Nov 1, 1989

So You Wanna Be in Pictures

 

If the film does better than everyone expects, Filmstar and the foreign subdistributor will split the overage, with Filmstar's share declining as the gross rises. Filmstar in turn passes this revenue back to the producer after taking out its sales fee -- 25% in this case.

The nice thing is that Filmstar has not put a single dollar at risk in the deal. The subdistributor could be buying a pig in a poke. The kicker is that the payouts are often structured so that Filmstar gets its cash from the subdistributor months before its payouts to the producer are due.

In the 12 months ending last May 31, its first full year in the business, Kleiman's foreign-distribution arm handled rights for 11 films -- 7 completed and 4 in preproduction. That makes Filmstar a significant but not major player in an industry that produced more than 500 feature films in 1988.

The company is building its relationships with foreign subdistributors and with producers -- the suppliers of films. The subdistributors, Coy says, will do business with anyone who can supply them with a continuous flow of the pictures their audiences want to see. Right now, the taste of fans overseas as well as here is running to high-budget productions -- so-called A films as opposed to cheaper B and cheapest C movies -- in the action-adventure genre. That means, she and Kleiman both acknowledge, that Filmstar has to hustle to continue upgrading the movies it can procure for foreign distribution.

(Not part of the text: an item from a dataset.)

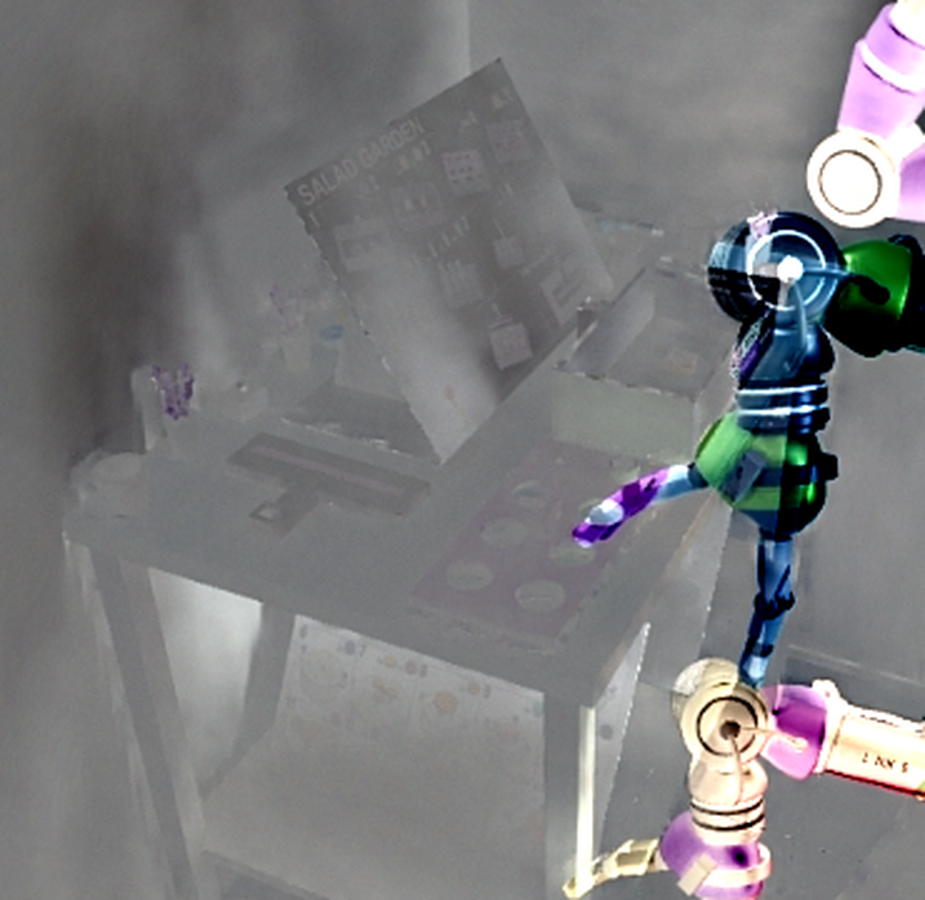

Here, again, is where Kleiman's synergistic concept comes in. Theoretically, the company's foreign-distribution arm will gain an advantage in attracting makers of quality films, because Filmstar will also offer producers services such as:

* Financing. Whatever else they might need, producers always need money. Filmstar plans to be able to help producers raise it in several ways. For instance, it might issue a producer a letter of credit, which the producer could use as loan collateral in exchange for future distribution rights. Filmstar could make loans directly to producers -- both pay-or-play and bridge loans. The first helps producers get a commitment from their talent, who will not sign without a promise of pay whether or not they are "played." The loan lets a producer make that promise and get on with fund-raising. Bridge loans help producers finish films when other cash has run out. With either type of loan, Filmstar will negotiate not only repayment but future rights and, if it can, some equity in the picture. It still won't be taking much of a risk, though. Any loans or letters of credit will be backed by distribution rights to the film. Filmstar could also act as a producer's agent or broker, arranging for a bank or other lender to discount the producer's receivables (presold distribution rights, for instance) for production financing.

* Payroll. A Filmstar subsidiary can handle a production's payroll accounting and disbursements -- such as employee paychecks, workers' compensation insurance, and tax withholding.

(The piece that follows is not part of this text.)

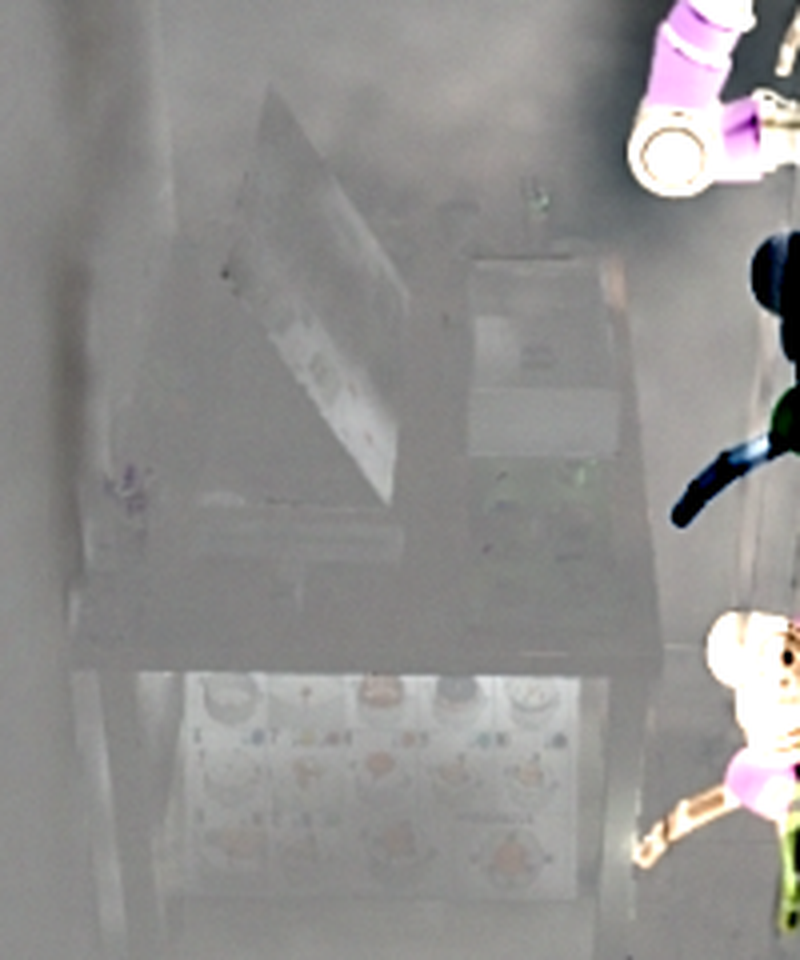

* Marketing, advertising, and media buying. One or more subsidiary companies could provide the creative as well as production services required to market and promote a producer's film.

* Product licensing. Want to buy a Batman T-shirt or an E.T. doll?

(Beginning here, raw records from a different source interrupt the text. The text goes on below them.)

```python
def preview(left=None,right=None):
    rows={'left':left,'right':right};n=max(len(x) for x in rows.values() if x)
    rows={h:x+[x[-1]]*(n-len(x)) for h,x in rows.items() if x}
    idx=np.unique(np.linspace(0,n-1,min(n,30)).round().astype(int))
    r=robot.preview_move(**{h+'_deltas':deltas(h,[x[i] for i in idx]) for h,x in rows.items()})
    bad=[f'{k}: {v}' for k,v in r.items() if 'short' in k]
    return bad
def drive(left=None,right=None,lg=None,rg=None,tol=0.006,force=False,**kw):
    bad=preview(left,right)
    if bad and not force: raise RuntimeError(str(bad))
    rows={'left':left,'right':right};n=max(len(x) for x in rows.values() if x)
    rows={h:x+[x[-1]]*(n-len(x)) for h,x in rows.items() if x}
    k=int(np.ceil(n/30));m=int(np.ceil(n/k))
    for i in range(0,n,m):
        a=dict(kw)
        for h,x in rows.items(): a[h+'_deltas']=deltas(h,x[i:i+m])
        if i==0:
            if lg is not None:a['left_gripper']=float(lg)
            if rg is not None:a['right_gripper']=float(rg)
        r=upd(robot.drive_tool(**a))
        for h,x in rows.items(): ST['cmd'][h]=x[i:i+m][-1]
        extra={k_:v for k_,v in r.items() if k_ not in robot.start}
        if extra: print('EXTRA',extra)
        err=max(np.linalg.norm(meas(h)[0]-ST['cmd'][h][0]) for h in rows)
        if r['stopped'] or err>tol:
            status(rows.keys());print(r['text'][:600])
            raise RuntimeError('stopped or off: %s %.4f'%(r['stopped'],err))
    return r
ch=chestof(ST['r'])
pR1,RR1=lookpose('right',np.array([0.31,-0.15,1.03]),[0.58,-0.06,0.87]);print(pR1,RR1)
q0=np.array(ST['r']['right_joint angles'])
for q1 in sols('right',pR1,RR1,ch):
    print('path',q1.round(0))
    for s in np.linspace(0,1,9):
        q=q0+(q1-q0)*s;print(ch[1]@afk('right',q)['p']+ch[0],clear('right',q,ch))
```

* Product merchandising. Actors do not drink Coke on camera because they necessarily prefer it to Pepsi. Coca-Cola has paid for that tacit endorsement.

* Production services. Someone has to run the budget and manage the staff while a movie is being made. A Filmstar company, for a fee, could do that.

* Financial management. With all the money producers are going to make working with Filmstar, they are going to need help managing their personal finances. Another Filmstar company could do that.

Filmstar could do most of these things, but so far it does not. The company lacks the capital required to acquire the operating subsidiaries and provide financial services to independent producers.

So far, Filmstar has acquired a small payroll company that services television awards specials and is expanding into television series and films. It has issued one letter of credit to the producer of Bethune, which stars Donald Sutherland as a Canadian doctor working in Mao's China.

The trial partnership Filmstar had with a company to provide film marketing services didn't work out -- a personality conflict, Filmstar's Peter Kares says.

Kares, 46, is the president of the company and owned Producers Funding Corp., which Filmstar acquired in early 1988. But the company's arrangement with an East Coast merchant bank for production loans to producers that Filmstar brought to the bank didn't pan out. Kares's role now is to scout out the films whose foreign-distribution rights Filmstar would like to acquire and to strike deals with these producers.

Kleiman has hired 31-year-old Robert Wolpert, a product of Harvard Business School whose last activity was training for triathlons, to help him structure his holding company and act as its chief of operations. "My personal interest," Wolpert says, "is making the acquisitions work." However, managing acquisitions is not an acute issue just now with only a single portfolio company showing on the organization chart. As yet, Kleiman and Wolpert have not articulated how the organization will be structured and managed when there are more.